Она подняла заинтересованный взгляд, невольно улыбнулась от его неловкости, ободряюще подняла брови:
— Говорите как есть. Это что-то страшное?
— Нет, это… парадокс двойственности власти, — еще смущеннее рассмеялся министр, Вера подняла брови еще выше, он опять рассмеялся, потер лоб и выдохнул, демонстративно собираясь с силами, изобразил руками какую-то странную конструкцию и стал раскладывать ее на этажи: — Я хочу пригласить сюда Двейна. Это моя квартира, так что я как бы имею право. Но. Я хочу пригласить его на ужин, а это ваша кухня, так что я как бы права не имею. Но. Я знаю, что вы не будете против, он вам нравится. Но. Спросить все равно как бы надо. Для меня это странно, спрашивать кого-то, могу ли я пригласить гостя к себе. К тому же. Двейн ночью нарушил запрет Дока и сбежал из лазарета на разбор происшествия, за что Док ругался как боцман и грозился всеми медицинскими карами. Ночью Двейну было нормально, потому что он был на обезболивающих, но когда заклинание отошло, ему сильно поплохело, Док накормил его немагическими зельями и в качестве наказания и перестраховки посадил на диету. А как я уже говорил, супчики у Булата получаются такие, что лучше голодным сидеть. Зелья уже отошли, новое заклинание ему нельзя, поэтому он сейчас не особенно хороший собеседник, и вряд ли способен на что-то большее, чем смотреть в одну точку и грызть ногти. Кстати, есть отличная новость — я отнес ваше обезболивающее в лабораторию разведуправления, алхимики сказали, что формула сложная, но если мне очень надо, они мне сделают такой штуки пару стаканов, за большие деньги и не скоро. Я сказал, что надо, и что в качестве первого подопытного они могут изучить меня, это сильно ускорит процесс официального запуска в серийное производство, если у них все получится. Я потом куплю на вашем аукционе пустые ампулы, так что разработка будет принадлежать мне, все будет законно.
Он задумался, потер подбородок и осмотрел свою воображаемую разобранную конструкцию, нахмурился и вздохнул:
— Ну так вот, чего я от вас хочу. Первое — чтобы Двейн пришел, мне нужна еще одна ампула обезболивающего, а лучше две. Второе — ему нужна какая-нибудь легкая, не жирная еда, я проверил, у вас такой нет, так что придется готовить. Если вы согласитесь, то я пойду ампулы отнесу, а если нет — то пусть лежит ногти грызет, он сам виноват, что сбежал, я его не звал.

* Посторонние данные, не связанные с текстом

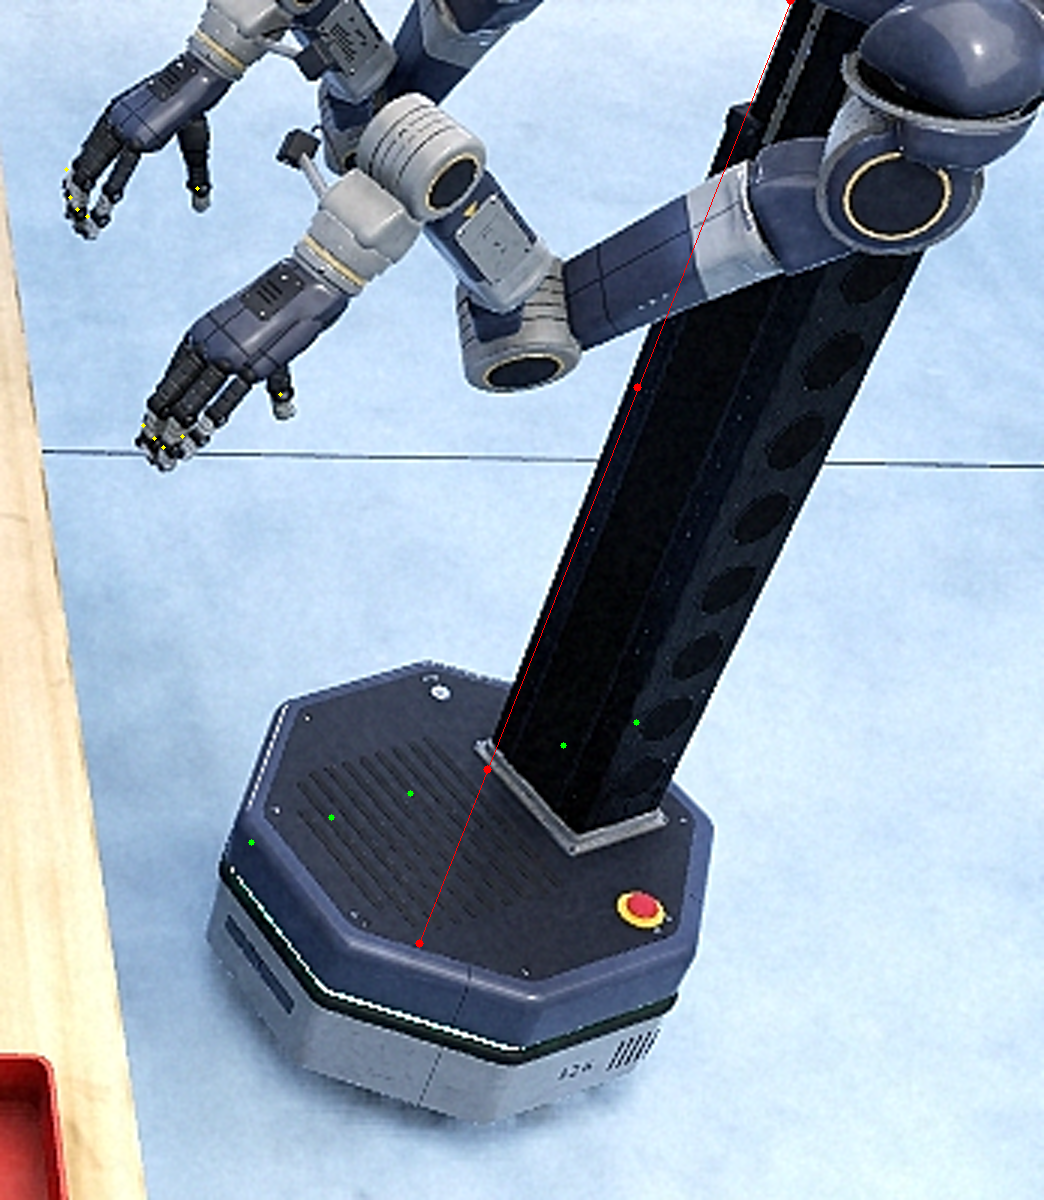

Он поднял глаза на Веру, продолжая держать в руках свою систему парадоксов двойственности власти, шкодно улыбнулся, зажмурился и опустил руки, шепотом выдохнул:
— Веду себя как Барт.
Вера тихо рассмеялась, кивнула:
— Идите относите.
— Спасибо, — он с облегчением кивнул, превратив движение в ироничный обессиленный поклон, четко развернулся и вышел. Вера кривовато улыбнулась сама себе — он решил делать вид, что обоих разговоров не было, интересный вариант. Хотя, наверное, самый удобный.

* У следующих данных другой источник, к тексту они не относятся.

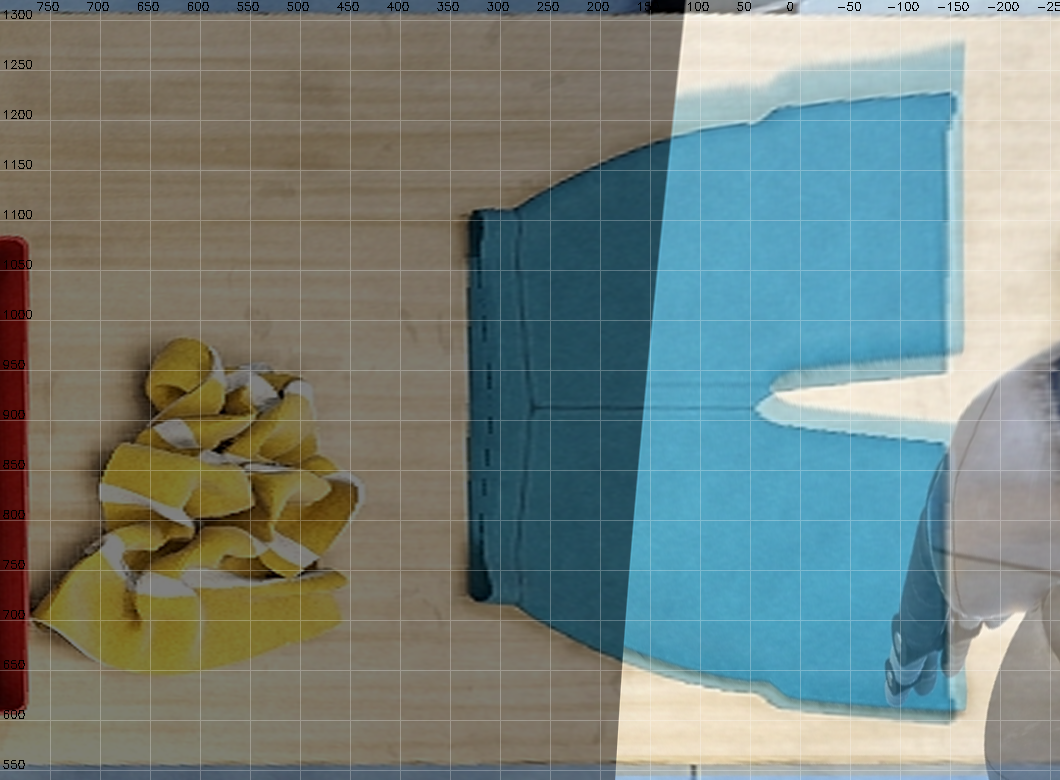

"Ну что ж, пусть будет так, посмотрим, что из этого выйдет."
4.31.3 Суп со звездами и божественная теория Барта
Открыв холодильник, она поняла, что там много чего не хватает, но достала что есть и начала готовить, уверенная, что господин министр в своей великой предусмотрительности все захватит. Так и оказалось, спустя минут пятнадцать она услышала в библиотеке шаги, шепот и тихий смех, они вошли, министр поставил на стол бумажный пакет с продуктами, Двейн поклонился:
— Госпожа, моя благодарность не знает границ. Чем я могу вам помочь?

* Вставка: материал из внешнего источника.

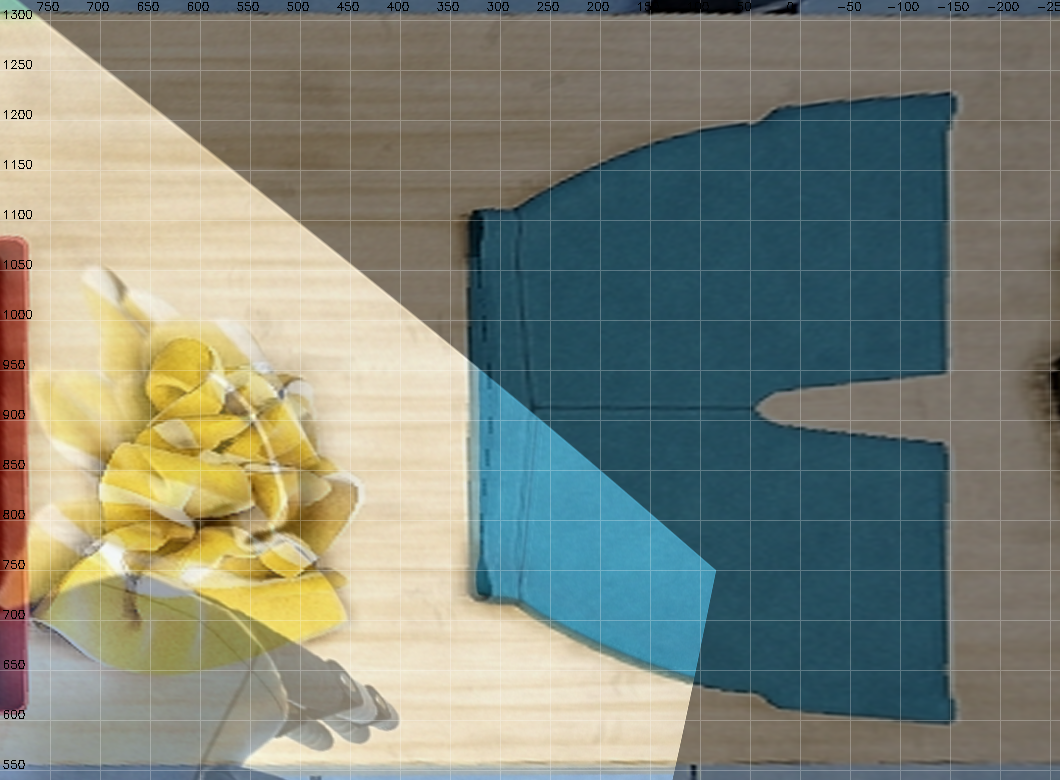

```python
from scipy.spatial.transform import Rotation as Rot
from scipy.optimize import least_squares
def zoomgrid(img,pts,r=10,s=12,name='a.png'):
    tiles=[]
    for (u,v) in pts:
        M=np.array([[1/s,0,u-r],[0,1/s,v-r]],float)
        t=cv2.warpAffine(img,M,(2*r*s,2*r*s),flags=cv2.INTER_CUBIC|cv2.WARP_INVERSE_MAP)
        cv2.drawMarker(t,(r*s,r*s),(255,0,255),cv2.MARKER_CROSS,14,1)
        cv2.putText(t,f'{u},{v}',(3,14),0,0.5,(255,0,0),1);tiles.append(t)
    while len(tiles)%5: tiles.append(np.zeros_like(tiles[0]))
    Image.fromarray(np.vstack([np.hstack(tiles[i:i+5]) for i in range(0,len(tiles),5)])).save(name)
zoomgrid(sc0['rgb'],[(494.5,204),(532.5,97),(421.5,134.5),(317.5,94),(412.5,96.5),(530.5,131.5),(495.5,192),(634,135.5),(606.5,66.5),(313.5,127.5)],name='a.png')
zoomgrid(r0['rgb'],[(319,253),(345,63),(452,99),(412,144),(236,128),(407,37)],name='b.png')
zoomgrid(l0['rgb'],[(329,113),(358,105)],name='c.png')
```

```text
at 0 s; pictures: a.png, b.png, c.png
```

— Выздоровеешь — отработаешь, — улыбнулась Вера, — ты полезный товарищ, мне нравится мысль иметь тебя в должниках, — он улыбнулся шире и опустил голову, Вера осмотрела его с ног до головы — мягкие свободно зашнурованные тапки из двух половин, она видела такие в цыньянском квартале, их носили почти все, только шнуровали туго; свободные серые штаны и темно-синий халат, тоже цыньянский, с поясом, завязанным тем же узлом, которым завязывал свои министр в Тяжелые Дни; под халатом рубашка с расстегнутым воротом, повязка на шее, общий вид мятый и потрепанный, она кивнула ему на табуретку: — Садись, отдохни, я сама.